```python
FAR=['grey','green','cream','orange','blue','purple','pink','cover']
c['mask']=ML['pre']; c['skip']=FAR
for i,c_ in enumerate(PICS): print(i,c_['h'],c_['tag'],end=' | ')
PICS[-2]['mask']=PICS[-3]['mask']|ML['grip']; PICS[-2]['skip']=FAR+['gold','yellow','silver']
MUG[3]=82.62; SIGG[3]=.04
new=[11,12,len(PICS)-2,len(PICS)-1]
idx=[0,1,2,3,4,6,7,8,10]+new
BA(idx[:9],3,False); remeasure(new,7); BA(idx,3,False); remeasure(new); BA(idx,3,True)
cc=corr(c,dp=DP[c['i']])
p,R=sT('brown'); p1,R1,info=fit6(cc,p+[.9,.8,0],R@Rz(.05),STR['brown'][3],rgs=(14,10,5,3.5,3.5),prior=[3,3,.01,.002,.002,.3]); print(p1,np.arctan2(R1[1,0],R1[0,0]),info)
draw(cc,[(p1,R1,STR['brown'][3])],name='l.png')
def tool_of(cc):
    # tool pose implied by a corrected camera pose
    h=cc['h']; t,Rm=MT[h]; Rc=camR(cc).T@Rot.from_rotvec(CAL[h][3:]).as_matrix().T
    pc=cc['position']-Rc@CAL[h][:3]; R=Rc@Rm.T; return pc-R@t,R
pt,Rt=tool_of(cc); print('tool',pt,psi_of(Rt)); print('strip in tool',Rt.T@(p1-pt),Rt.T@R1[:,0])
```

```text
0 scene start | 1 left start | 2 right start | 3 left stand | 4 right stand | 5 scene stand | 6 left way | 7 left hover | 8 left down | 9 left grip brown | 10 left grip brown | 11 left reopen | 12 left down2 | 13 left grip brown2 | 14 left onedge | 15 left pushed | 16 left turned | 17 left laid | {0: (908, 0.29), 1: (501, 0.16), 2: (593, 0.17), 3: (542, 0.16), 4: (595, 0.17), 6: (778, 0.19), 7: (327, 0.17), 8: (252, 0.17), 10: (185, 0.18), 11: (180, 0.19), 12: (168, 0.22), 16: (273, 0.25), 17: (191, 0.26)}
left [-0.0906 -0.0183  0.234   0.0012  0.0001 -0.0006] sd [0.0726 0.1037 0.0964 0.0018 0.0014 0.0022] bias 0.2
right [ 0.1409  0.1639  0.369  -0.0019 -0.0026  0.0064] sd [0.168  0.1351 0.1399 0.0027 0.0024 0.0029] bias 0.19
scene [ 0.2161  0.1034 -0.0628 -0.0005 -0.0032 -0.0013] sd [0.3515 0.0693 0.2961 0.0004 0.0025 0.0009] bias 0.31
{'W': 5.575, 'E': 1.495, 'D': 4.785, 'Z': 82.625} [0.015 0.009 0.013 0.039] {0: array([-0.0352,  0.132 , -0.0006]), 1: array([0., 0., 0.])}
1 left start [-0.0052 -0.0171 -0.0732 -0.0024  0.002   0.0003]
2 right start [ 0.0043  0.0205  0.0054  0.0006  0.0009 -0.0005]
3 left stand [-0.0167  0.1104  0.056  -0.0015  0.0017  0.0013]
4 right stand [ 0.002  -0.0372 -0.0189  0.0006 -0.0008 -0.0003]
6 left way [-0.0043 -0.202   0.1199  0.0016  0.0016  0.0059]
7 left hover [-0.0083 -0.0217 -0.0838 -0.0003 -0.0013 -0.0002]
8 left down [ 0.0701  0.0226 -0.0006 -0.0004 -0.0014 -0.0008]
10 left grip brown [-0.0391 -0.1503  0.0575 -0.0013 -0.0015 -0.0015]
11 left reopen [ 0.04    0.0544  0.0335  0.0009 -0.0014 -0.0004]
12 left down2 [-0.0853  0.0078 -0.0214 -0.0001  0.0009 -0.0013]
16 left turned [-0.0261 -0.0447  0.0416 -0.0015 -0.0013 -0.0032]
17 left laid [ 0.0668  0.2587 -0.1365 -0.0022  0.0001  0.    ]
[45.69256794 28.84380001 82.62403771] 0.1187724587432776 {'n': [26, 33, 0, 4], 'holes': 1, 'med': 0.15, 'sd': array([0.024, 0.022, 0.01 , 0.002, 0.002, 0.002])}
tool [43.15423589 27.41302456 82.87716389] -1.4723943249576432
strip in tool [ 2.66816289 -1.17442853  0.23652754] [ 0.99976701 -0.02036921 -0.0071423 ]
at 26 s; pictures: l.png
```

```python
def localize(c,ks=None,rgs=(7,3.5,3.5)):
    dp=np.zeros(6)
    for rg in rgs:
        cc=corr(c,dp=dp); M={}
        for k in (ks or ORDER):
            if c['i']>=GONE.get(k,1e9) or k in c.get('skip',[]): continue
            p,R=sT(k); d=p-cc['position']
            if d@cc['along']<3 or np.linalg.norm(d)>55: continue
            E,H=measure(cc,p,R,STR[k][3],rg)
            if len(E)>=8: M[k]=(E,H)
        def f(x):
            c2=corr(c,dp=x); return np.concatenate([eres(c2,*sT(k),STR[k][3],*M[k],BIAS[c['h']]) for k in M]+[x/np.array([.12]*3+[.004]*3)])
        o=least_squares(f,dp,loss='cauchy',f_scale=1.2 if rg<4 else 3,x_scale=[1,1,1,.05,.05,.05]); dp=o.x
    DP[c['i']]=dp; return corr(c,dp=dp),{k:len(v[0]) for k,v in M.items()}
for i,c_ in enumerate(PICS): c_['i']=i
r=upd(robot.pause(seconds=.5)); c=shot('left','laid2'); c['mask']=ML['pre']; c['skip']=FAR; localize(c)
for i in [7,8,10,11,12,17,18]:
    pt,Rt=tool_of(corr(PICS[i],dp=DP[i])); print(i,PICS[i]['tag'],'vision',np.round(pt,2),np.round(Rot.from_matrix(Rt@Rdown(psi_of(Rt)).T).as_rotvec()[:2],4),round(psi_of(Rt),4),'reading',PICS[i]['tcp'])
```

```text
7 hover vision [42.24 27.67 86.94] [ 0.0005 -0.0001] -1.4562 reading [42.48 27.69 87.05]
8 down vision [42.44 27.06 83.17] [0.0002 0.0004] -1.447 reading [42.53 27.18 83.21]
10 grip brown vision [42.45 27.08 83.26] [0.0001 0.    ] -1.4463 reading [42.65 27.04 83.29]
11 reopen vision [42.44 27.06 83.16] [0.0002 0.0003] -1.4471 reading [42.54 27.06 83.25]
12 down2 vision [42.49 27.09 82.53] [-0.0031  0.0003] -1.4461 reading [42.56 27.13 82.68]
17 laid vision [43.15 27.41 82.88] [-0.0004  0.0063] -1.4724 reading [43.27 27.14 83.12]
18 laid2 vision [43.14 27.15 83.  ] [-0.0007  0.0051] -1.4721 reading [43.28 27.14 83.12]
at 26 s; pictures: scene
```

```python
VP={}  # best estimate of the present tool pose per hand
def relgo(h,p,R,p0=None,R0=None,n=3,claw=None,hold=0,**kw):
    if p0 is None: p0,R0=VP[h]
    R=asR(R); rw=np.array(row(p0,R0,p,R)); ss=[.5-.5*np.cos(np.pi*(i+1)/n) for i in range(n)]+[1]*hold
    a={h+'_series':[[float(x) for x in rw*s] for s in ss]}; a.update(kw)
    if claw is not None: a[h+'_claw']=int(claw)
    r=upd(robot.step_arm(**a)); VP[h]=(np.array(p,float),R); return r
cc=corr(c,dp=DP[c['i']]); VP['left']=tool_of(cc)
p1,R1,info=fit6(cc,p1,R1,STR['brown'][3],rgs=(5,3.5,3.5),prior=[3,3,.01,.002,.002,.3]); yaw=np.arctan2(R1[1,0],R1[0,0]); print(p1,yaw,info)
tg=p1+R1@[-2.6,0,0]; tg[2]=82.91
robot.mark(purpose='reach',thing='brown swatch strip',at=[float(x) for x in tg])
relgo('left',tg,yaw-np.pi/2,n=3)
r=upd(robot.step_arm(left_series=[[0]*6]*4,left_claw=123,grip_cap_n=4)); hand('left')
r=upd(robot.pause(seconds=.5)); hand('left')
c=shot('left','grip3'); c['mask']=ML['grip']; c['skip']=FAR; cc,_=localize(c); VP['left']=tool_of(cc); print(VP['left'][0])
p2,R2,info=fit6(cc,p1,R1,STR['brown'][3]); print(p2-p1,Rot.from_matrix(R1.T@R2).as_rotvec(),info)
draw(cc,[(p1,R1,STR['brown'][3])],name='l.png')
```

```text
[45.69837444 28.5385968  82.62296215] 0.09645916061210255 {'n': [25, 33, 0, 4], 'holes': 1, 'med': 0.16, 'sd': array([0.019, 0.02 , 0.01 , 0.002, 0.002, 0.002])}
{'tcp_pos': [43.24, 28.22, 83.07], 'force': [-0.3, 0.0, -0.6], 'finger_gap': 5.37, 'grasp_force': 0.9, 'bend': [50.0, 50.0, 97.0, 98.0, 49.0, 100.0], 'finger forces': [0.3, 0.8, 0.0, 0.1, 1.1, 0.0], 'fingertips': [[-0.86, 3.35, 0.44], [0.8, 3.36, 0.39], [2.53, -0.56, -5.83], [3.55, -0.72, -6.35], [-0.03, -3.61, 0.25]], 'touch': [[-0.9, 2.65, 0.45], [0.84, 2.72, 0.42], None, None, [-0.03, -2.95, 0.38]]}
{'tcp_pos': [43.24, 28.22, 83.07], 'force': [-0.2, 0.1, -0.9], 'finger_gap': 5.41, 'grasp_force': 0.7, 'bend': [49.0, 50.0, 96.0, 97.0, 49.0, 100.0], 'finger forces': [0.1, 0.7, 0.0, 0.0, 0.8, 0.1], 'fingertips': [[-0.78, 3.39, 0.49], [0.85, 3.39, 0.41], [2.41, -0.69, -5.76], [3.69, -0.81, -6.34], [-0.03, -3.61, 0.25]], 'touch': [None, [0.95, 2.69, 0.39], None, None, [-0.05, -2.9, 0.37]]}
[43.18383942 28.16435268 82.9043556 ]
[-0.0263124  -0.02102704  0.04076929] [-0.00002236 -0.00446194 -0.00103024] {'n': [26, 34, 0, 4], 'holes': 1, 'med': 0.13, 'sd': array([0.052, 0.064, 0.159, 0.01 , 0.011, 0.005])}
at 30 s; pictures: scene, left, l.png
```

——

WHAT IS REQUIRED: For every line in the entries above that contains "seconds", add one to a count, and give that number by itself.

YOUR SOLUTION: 2